Resins are most familiar as tacky discharges from pine trees (and as the substance in amber, and rosin for violin bows). They were most valued however as the basis of ancient commodities like frankincense and myrrh (two of the three gifts of the Three Wise Men to the baby Jesus) and getting access to their source was one benefit to Solomon for marrying the Queen of Sheba (now Ethiopia). Resins were the original antiseptic remedies, ground and applied as powders or pastes to wounds or inflamed tissues, and were also used for mummification. With alcohol distillation it was found that they could be dissolved in 90% alcohol and in this form they remain a most powerful mouthwash and gargle, for infected sore throats and gum disease. They never attracted much early research interest because they permanently coat expensive glassware! For use in the mouth, gums and throat hey are best combined with concentrated licorice extracts to keep the resins in suspension and add extra soothing properties. It appears that they work both as local antiseptics and by stimulating white blood cell activity under the mucosal surface. They feel extremely effective!

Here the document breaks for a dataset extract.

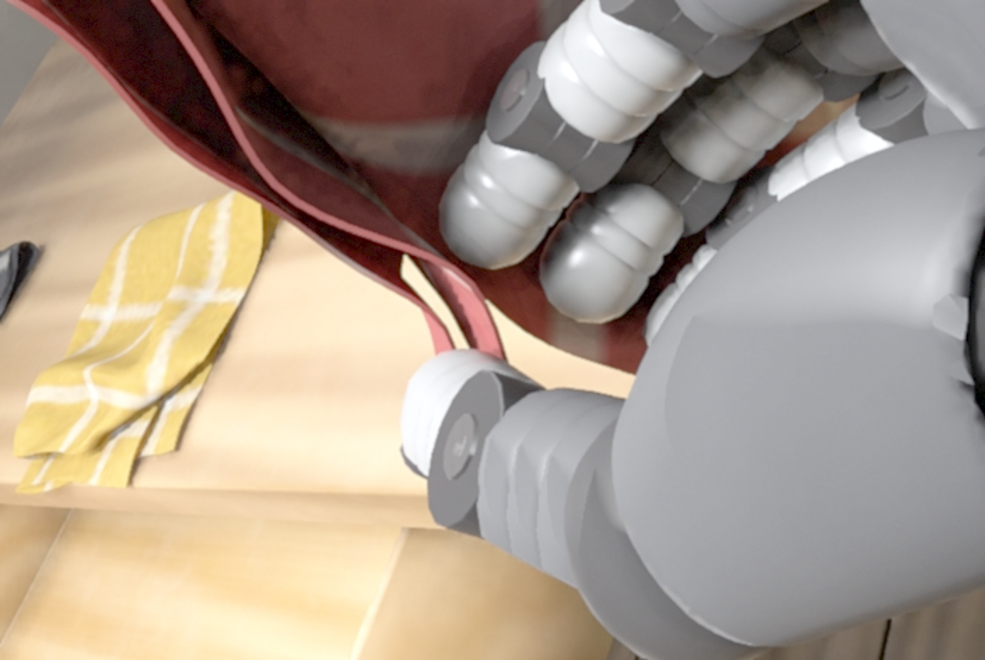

The salty flavour is immediately distinctive. A grain dropped onto the tongue is instantly moistening and a sprinkle on food enkindles digestion. This easily recognisable flavour has its receptors right at the front of the tongue. The salty flavor creates moisture and heat, a sinking and heavy effect which is very grounding for the nervous system and encourages stability. People who are solid and reliable become known as ‘the salt of the earth'.
The sharp taste of some fruits, and almost all unripe fruits, as well as vinegar and fermented foods, is produced by weak acids (the taste is generated by H+ ions from acids stimulating the sour taste buds). Sour taste buds are hard-wired to generate immediate reflex responses elsewhere in the body. Anyone who likes the refreshing taste of lemon or other citrus in the morning will know that one reflex effect is increased saliva production. Other effects are subjective rather than confirmed by research but there is a consistent view that they include increased digestive activity and contraction of the gallbladder.
In the days when most people never tasted sugar, ‘sweetness’ was associated with the taste of basic foods: that of cooked vegetables, cereals and meat. In other words sweet was the quality of nourishment, and ‘tonic’ remedies. Describing a remedy as sweet generally led to that remedy being used in convalescence or recovery from illness. Interestingly, the plant constituents most often found in classic tonics like licorice, ginseng are plant steroids including saponins, which also have a sweet taste.